Background: Strategies to improve anti-GD2 immunotherapy include: avoiding sensitization (as can occur with murine and chimeric MAbs); augmenting affinity of MAb for Fc-receptor, thereby enhancing antibody-dependent cellular cytotoxicity (ADCC); and reducing pain associated with complement activation. Murine-3F8 anti-GD2 MAb is active against HR-NB but hu3F8 may be preferable because it has significantly greater ADCC and less complement activity in vitro. GM-CSF is well tolerated clinically and increases ADCC.

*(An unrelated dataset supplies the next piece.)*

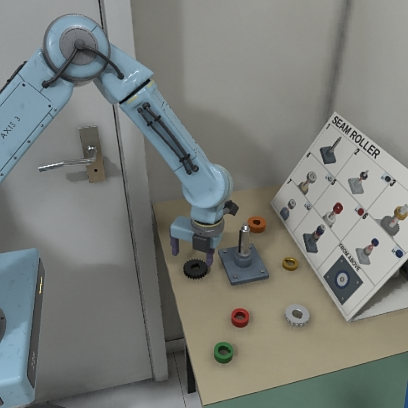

Methods: In a phase I study (NCT01757626) (opened in 12/2012), patients with resistant HR-NB receive cycles of hu3F8+GM-CSF monthly x4 in the absence of human antihuman antibody (HAHA) and then with 1-to-2-month intervals if clinically indicated. MAb dosing follows the standard 3+3 design, beginning at 0.9mg/cycle, to identify the maximum-tolerated dosage (MTD) (assessed in first cycle). MAb is infused intravenously (30”) on Mon-Wed-Fri (i.e., 3 days/cycle). Daily GM-CSF is administered subcutaneously 5 days pre-hu3F8 through the last day of hu3F8. After cycle 2, hu3F8 can be increased to the highest dosage level that completed dose-limiting toxicity assessment.
Results: At study entry, the 51 patients enrolled to date were 2.4-31.3 (median 6.8) years old and 0.6-8.9 (median 3.2) years from HR-NB diagnosis. Pharmacokinetic studies showed dose-dependent increases in peak serum concentration; terminal half-life was >3 days. Treatment has been outpatient without unexpected acute, late, or cumulative toxicities, even in patients who received >10 cycles. MTD has not been reached. Current hu3F8 dosage is 9mg/kg/cycle. HAHA developed post-cycle 1 in only 1/9 patients who had no prior treatment with any anti-GD2 MAb. Major responses and prolonged progression-free survival have been observed at all dosage levels.
Conclusions: Modest toxicity allows high dosing of hu3F8 (>2.5x dosage of murine-3F8 and ch14.18) which, in addition to powerful in vitro cytotoxic features, can account for the notable anti-NB activity of hu3F8+GM-CSF. Pharmacokinetic studies support the alternate-day schedule.